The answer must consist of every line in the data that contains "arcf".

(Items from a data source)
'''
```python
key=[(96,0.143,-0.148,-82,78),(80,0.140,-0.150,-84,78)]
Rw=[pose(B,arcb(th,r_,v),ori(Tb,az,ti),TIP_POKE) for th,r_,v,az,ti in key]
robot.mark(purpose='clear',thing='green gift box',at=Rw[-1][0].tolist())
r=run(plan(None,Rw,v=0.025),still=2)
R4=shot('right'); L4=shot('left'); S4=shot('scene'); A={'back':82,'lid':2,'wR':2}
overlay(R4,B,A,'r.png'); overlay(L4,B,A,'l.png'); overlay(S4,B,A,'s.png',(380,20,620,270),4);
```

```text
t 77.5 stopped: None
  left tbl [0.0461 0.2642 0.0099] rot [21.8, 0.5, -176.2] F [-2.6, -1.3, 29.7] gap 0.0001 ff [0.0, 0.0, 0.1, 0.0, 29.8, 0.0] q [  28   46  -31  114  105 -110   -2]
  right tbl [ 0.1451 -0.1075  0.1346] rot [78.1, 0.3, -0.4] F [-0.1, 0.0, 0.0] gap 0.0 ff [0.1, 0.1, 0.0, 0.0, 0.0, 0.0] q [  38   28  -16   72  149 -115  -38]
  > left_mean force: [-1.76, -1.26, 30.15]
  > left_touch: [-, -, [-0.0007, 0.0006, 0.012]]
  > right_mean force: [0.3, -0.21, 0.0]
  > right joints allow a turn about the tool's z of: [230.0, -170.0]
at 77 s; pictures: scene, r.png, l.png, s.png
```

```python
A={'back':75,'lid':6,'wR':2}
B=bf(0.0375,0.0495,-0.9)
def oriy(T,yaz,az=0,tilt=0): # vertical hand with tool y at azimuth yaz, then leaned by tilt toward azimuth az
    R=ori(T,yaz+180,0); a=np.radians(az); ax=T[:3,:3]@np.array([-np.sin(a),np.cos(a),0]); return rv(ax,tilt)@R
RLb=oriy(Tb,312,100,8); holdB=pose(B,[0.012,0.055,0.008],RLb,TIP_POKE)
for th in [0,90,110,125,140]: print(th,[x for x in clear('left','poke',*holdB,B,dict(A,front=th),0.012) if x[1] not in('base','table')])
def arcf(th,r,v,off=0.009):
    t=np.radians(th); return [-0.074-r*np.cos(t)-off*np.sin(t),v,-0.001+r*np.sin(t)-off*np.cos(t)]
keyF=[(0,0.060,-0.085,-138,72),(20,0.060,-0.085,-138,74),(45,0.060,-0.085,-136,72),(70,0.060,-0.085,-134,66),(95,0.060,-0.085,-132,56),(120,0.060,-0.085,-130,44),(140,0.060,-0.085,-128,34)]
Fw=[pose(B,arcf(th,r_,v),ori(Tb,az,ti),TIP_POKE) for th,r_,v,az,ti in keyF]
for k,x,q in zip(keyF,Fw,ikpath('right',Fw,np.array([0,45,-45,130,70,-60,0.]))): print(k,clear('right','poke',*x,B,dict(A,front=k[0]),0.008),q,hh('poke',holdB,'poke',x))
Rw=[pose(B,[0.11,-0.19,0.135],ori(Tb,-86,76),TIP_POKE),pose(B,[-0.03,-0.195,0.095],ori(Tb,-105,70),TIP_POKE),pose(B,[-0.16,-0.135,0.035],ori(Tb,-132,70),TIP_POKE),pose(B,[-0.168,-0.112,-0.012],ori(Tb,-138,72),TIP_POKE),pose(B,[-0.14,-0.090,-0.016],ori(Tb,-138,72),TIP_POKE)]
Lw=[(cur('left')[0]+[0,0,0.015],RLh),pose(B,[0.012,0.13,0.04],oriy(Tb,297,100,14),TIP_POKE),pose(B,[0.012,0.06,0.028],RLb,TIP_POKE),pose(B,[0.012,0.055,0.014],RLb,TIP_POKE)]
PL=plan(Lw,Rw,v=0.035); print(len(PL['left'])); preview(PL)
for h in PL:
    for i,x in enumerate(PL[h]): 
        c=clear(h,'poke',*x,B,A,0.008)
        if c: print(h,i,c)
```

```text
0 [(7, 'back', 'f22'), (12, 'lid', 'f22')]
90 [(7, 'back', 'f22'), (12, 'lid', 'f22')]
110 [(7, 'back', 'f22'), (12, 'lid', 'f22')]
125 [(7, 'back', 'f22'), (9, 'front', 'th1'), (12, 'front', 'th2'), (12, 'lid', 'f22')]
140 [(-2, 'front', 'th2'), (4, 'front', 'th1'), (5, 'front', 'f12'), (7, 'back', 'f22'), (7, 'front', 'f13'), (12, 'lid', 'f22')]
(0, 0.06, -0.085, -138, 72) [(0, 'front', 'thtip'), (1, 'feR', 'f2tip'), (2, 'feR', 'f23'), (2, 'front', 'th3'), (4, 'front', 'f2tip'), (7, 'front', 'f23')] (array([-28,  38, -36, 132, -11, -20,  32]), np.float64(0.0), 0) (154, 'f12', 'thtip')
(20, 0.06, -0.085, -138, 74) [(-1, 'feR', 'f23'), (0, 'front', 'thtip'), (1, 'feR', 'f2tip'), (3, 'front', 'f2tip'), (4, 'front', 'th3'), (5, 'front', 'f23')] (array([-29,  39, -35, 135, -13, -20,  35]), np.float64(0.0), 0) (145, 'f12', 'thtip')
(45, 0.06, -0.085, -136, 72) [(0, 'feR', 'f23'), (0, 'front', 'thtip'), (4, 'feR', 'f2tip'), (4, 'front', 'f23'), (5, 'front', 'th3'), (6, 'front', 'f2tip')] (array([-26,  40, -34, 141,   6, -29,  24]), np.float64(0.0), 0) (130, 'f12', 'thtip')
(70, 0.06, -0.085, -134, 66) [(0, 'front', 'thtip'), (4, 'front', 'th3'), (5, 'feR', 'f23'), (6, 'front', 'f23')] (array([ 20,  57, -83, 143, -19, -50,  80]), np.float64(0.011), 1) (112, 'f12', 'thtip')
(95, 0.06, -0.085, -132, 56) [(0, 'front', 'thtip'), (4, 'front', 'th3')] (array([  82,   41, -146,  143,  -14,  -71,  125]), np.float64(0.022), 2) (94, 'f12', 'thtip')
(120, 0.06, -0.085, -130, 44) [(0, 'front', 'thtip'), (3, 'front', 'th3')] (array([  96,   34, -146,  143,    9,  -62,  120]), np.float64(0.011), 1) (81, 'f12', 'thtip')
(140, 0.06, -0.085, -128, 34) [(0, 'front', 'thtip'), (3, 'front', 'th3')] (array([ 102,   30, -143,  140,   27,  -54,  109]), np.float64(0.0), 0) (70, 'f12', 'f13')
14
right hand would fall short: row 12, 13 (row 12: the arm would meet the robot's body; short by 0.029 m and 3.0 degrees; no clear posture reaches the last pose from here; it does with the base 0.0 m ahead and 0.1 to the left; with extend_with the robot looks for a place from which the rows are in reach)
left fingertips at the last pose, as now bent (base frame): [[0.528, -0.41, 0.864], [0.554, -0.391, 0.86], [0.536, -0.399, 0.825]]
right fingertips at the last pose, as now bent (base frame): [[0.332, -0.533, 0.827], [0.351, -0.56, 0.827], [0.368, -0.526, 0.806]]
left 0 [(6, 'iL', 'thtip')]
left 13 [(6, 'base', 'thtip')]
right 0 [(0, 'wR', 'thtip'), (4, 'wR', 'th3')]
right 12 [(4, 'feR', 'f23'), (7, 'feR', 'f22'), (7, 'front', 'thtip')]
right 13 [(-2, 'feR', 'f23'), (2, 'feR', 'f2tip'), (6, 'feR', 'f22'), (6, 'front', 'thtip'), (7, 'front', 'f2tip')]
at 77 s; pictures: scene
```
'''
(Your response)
def arcf(th,r,v,off=0.009):
Fw=[pose(B,arcf(th,r_,v),ori(Tb,az,ti),TIP_POKE) for th,r_,v,az,ti in keyF]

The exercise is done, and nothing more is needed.